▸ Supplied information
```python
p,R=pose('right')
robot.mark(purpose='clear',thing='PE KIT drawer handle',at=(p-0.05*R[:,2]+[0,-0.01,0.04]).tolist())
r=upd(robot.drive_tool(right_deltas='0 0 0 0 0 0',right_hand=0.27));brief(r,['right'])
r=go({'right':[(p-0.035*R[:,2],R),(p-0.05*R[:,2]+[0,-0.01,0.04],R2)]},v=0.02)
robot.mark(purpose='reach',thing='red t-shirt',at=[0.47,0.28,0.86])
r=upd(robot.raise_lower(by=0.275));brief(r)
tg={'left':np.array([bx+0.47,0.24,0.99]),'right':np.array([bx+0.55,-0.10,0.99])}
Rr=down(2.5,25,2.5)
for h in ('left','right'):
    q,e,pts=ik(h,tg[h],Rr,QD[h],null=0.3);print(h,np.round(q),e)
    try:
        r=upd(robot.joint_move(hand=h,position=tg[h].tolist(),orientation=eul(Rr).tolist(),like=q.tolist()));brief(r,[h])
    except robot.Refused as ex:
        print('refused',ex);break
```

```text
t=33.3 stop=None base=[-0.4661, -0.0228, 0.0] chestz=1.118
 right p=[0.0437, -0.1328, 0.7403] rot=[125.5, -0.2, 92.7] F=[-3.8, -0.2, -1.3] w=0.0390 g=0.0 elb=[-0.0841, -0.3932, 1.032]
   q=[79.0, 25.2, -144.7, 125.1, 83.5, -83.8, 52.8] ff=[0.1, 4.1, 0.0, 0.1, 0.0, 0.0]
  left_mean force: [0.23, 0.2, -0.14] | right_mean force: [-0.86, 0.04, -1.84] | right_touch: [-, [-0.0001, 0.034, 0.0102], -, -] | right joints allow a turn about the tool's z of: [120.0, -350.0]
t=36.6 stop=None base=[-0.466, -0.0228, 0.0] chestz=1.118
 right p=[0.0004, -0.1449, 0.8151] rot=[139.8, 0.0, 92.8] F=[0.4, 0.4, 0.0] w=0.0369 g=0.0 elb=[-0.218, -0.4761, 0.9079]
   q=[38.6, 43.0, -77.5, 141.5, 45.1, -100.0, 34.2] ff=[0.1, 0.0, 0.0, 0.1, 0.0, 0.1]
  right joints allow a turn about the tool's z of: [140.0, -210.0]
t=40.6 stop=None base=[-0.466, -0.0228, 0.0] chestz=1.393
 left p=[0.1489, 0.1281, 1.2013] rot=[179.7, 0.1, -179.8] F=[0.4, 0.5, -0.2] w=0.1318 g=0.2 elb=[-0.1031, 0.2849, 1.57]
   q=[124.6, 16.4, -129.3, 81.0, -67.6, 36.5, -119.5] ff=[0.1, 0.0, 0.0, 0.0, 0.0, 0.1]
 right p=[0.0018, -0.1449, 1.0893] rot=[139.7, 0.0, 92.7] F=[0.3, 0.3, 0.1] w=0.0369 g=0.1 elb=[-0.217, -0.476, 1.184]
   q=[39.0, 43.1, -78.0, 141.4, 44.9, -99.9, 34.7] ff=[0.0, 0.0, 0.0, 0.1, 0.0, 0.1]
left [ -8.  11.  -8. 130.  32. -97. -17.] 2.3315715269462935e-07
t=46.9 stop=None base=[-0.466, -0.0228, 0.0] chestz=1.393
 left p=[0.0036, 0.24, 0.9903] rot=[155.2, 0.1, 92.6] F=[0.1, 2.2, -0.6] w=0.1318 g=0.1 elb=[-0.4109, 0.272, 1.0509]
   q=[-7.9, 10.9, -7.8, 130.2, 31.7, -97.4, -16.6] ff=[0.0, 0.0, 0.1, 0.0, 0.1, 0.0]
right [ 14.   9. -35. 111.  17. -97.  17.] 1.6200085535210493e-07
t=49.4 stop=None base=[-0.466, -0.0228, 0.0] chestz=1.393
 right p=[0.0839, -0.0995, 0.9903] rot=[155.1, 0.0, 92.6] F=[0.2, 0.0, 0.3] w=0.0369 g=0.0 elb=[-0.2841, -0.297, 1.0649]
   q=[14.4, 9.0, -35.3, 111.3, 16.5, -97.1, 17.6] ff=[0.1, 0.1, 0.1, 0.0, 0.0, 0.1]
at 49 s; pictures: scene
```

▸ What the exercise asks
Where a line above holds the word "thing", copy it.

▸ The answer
robot.mark(purpose='clear',thing='PE KIT drawer handle',at=(p-0.05*R[:,2]+[0,-0.01,0.04]).tolist())
robot.mark(purpose='reach',thing='red t-shirt',at=[0.47,0.28,0.86])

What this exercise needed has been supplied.